Birthdays: 100 to include party/outfit (tradition in both families to have a special outfit for birthdays)/presents. DD2's birthday is coming up so I need to start looking but I want a budget first. I already got her 3 books and the fabric for her dress, Id like to get her a play laptop (she loves DH's laptop and tries to play with it all the time so while I don't like the idea Im not liking my DH spending even more time at work or hiding in the back room when we could be out with us) and some musical instruments. Her party theme is going to be polka-dot monkeys with a polka dot cake (Im making). Im only inviting one or two families over and we already have the food from a work BBQ they didn't use so I don't have to buy food (yea!)
DD2's birthday is in January. We bought her a small sewing machine since she has been begging for one and it was 50% off. That will be her present, Im going to get a few "Learn to craft" kits as well. She wants a Minnie Mouse birthday party but it will just be DH, me and DD2. Im due a week after her birthday so no way Im inviting anyone over.
The nice thing about Minnie Mouse if they have it at the party store on the island so I can go get plates and cups then a plain table clothe and DD1 will be excited.. and it costs like 15 instead of the 35 Im spending for DD2s party stuff.
Christmas I want to limit to 550 total to include the party we throw for the single Marines, contributions to the church baskets for the needy and for toys for tots, as well as picture cards for his family. My daughters have both been asking for new baby dolls (the ones we had before got recalled), they need new bedding and Im thinking of a combined gift of a small train set for both of them. They have a small plastic one right now but they run out of tracks when they try to set it up and then they aren't happy when they can't get back around to the station. We do an outfit and PJs every year but I already have the patterns, just need to get the fabric. I might cheat and use the fabric I have already so I don't have to buy anymore.

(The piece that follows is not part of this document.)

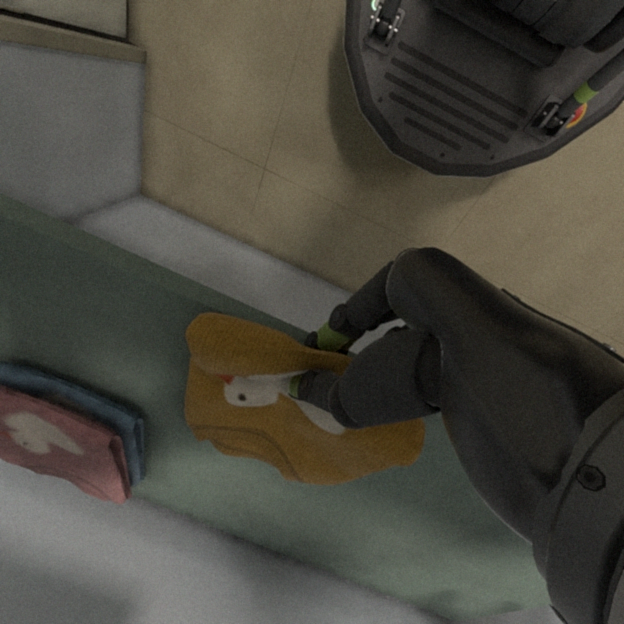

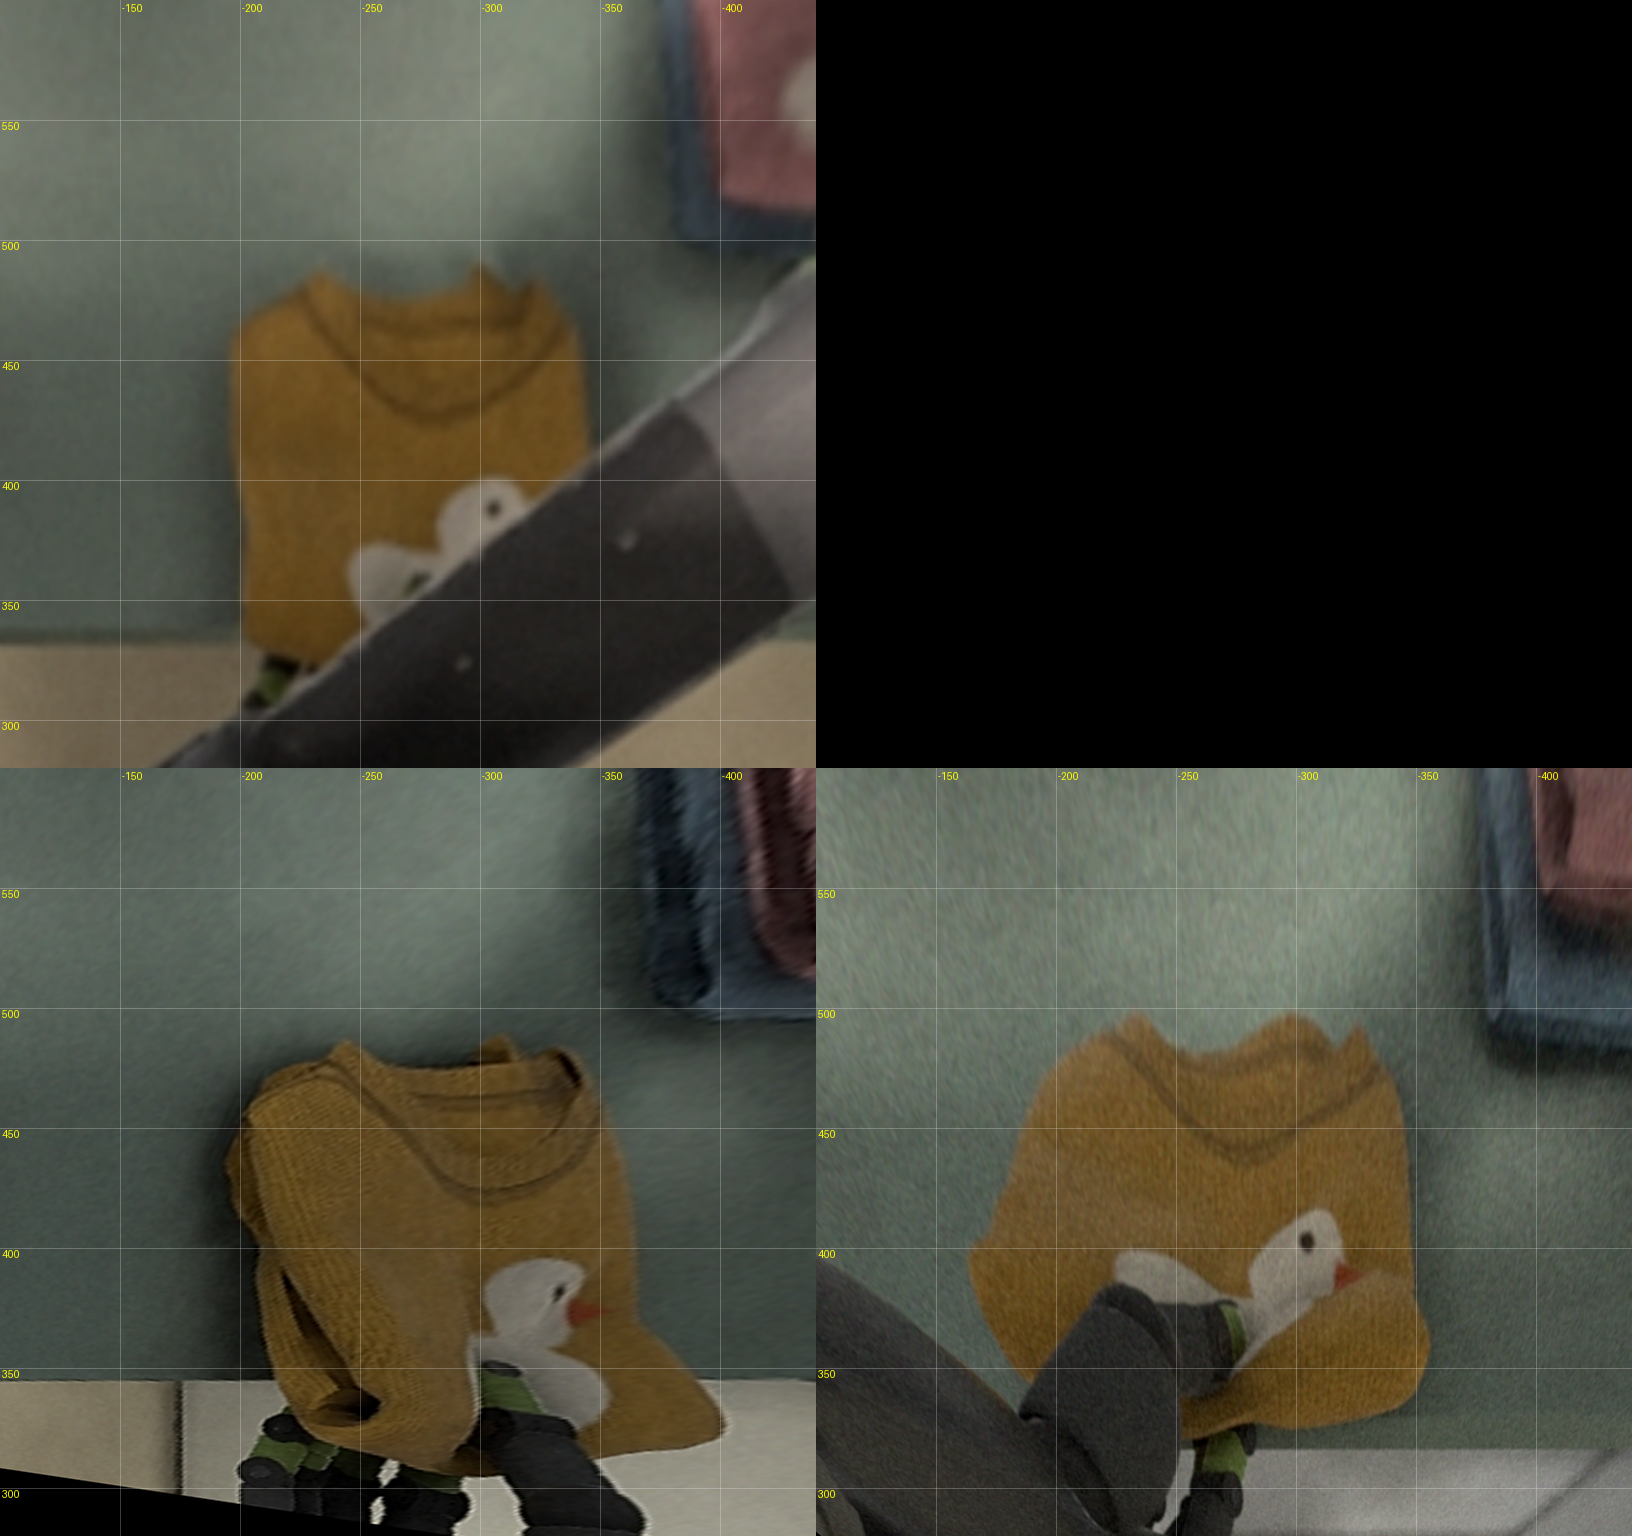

For DH's birthday hes getting his uniforms all altered and a book or two or three. Oh and Im getting a babysitter and going to his Marine Corps Ball, something I haven't done since DD1 was born. Might not sound the best but uniforms are expensive to alter and he just got promoted so we have to get new ranks sewn on all his uniforms. Christmas Im talking to him about what he wants to do. I want to do a weekend trip with the family but it tends to be expensive so probably won't happen (cheapest hotel is 80 a night if they have openings, unless you want to camp and I can't see me camping 32+weeks pregnant). Maybe Ill convince him to wait until after the baby is born, the Lily Festival is held every April/May over here and I love it. It would be nice to camp out over on the island its on and do some exploring. We haven't had a chance to see much of that island other than the festival.
For my birthday DH found a good deal on a digital camera he got because hes tired of me saying "you should have seen this cute thing your daughter did at the park" "Did you take a picture" "No you know I don't drag that big thing places unless I want some good picture".. He got me a small one to leave in my purse/diaper bag so I can take a picture instead of trying to describe it to him.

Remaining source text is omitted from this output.